See we’re not supposed to say goodbye, only farewell for now
because even if we were both in horrible car crashes that resulted in comas
We would still be connected by the same air in our lungs,
the same sun on our faces.
Because there’s more to this world than being present all the time,
there are dreams and things that might make no sense to you but believe me
they’re true. I can be sure that I’ll always be near you even if we’re half a continent away.
I don’t have to be with you 24-7 to know how much I never want to say those words.
So I won’t because this isn’t terminal.
It just needs some resuscitation. I’ve never said goodbye even to those
dying right in front of me, even those souls that have molded me with loving hands.
And yeah, it hurts when things end but if you say goodbye
you’re tempting fate-there’s a way to say that goodbye finalizes life-
it separates the dead from the living in a way that just isn’t right
because we’ll end up together again.
I’m not going to let us die. We don’t even need glue.

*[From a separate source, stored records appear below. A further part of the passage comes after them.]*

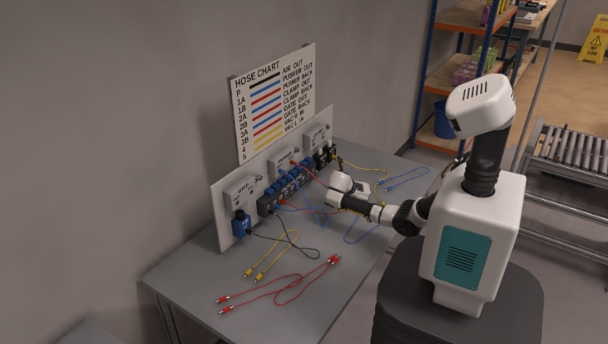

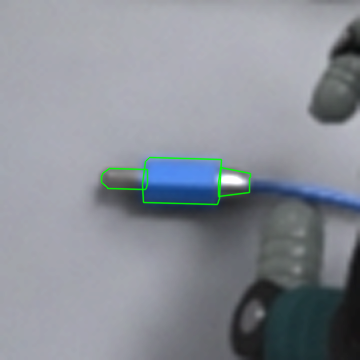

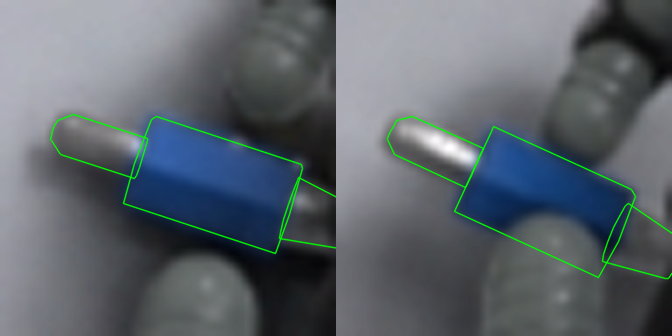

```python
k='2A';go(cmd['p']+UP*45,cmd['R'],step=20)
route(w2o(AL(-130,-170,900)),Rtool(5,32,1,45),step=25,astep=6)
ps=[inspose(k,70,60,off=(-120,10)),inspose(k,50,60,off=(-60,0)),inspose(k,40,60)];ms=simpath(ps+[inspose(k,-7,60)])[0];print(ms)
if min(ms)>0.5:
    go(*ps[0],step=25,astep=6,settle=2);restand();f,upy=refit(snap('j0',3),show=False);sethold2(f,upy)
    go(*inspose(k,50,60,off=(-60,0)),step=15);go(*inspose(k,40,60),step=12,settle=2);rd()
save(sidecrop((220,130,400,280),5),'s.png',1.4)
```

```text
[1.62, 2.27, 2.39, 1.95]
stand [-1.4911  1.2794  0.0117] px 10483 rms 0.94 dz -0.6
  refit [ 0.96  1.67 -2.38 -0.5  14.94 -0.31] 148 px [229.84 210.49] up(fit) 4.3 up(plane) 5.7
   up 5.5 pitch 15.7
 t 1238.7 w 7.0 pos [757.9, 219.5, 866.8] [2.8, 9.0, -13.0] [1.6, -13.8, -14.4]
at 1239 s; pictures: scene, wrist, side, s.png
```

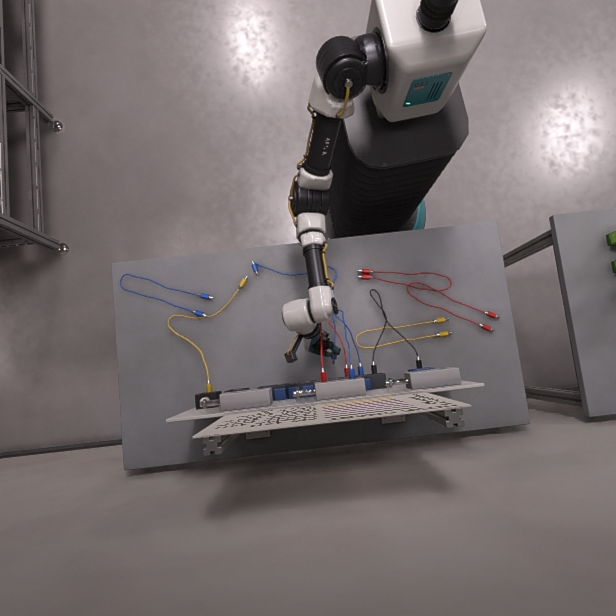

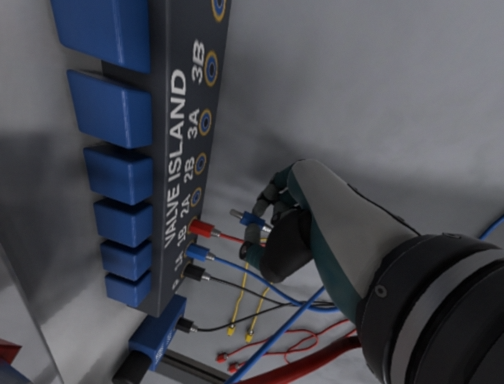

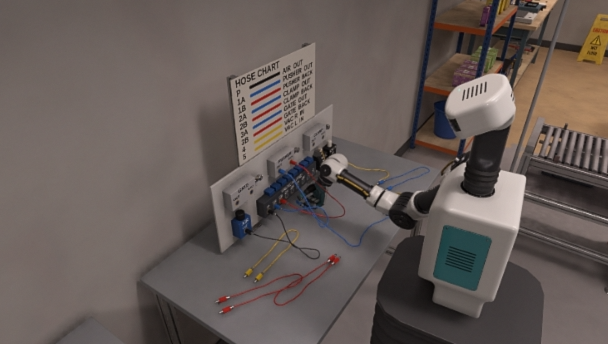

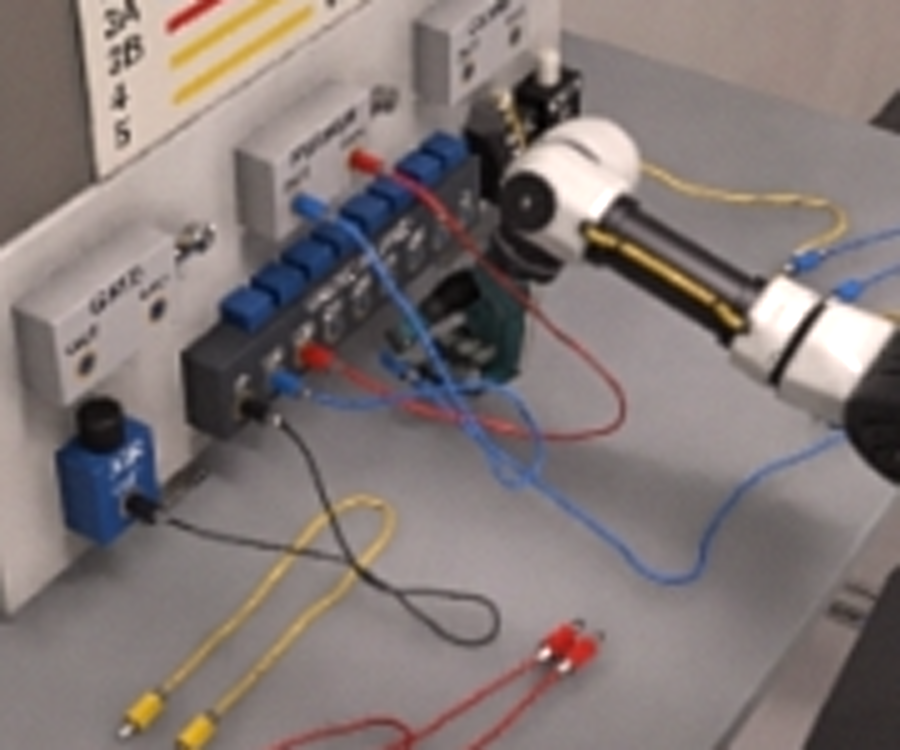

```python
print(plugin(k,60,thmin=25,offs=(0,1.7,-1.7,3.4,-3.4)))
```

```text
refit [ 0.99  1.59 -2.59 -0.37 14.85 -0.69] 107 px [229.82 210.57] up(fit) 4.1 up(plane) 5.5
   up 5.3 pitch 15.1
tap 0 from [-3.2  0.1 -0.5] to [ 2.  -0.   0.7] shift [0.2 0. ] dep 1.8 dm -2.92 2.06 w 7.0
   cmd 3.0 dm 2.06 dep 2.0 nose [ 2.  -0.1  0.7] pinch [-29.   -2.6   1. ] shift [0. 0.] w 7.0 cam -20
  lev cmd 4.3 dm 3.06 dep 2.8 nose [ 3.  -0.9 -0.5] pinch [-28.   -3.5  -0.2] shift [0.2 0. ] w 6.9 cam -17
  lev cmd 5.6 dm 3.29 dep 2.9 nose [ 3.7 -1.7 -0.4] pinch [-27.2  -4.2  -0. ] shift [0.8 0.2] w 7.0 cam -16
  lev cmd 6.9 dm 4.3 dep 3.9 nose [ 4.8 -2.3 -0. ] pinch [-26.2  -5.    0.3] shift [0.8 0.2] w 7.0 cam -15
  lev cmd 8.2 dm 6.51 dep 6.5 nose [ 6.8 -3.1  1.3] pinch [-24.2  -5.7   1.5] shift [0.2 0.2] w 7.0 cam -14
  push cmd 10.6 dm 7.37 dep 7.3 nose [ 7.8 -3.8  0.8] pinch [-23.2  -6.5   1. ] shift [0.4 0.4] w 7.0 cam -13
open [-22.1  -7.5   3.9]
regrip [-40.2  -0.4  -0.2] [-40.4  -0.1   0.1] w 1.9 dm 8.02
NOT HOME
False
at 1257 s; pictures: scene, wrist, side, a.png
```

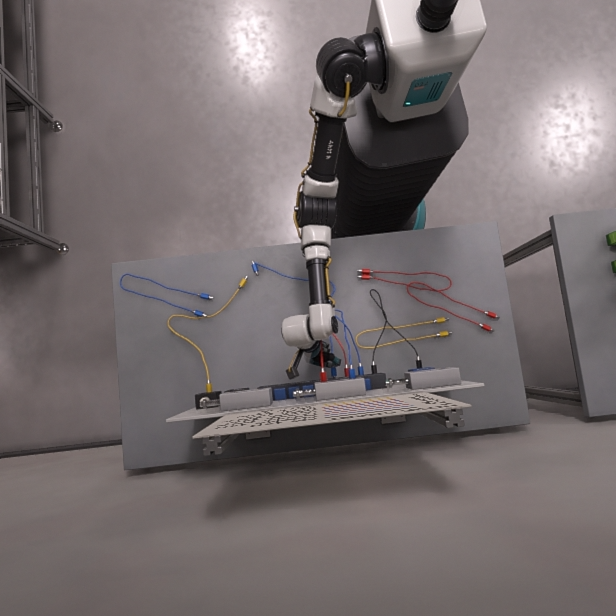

I won’t say goodbye when we’re eighty years old and you want to let go because
when you do, I’ll still be there, connected to you, even if we’re on different planes.
I’ll still talk to you, remind of the things we used to do when we
were young and stupid. I’ll never say sorry for keeping you close
because if I let you fall I can’t replace you.
You’re not going to be my vase.
This bump in the road isn’t as bad as it seems.
Remember all of this. Don’t let the morphine get you down.
This won’t be goodbye. I'll see you again soon.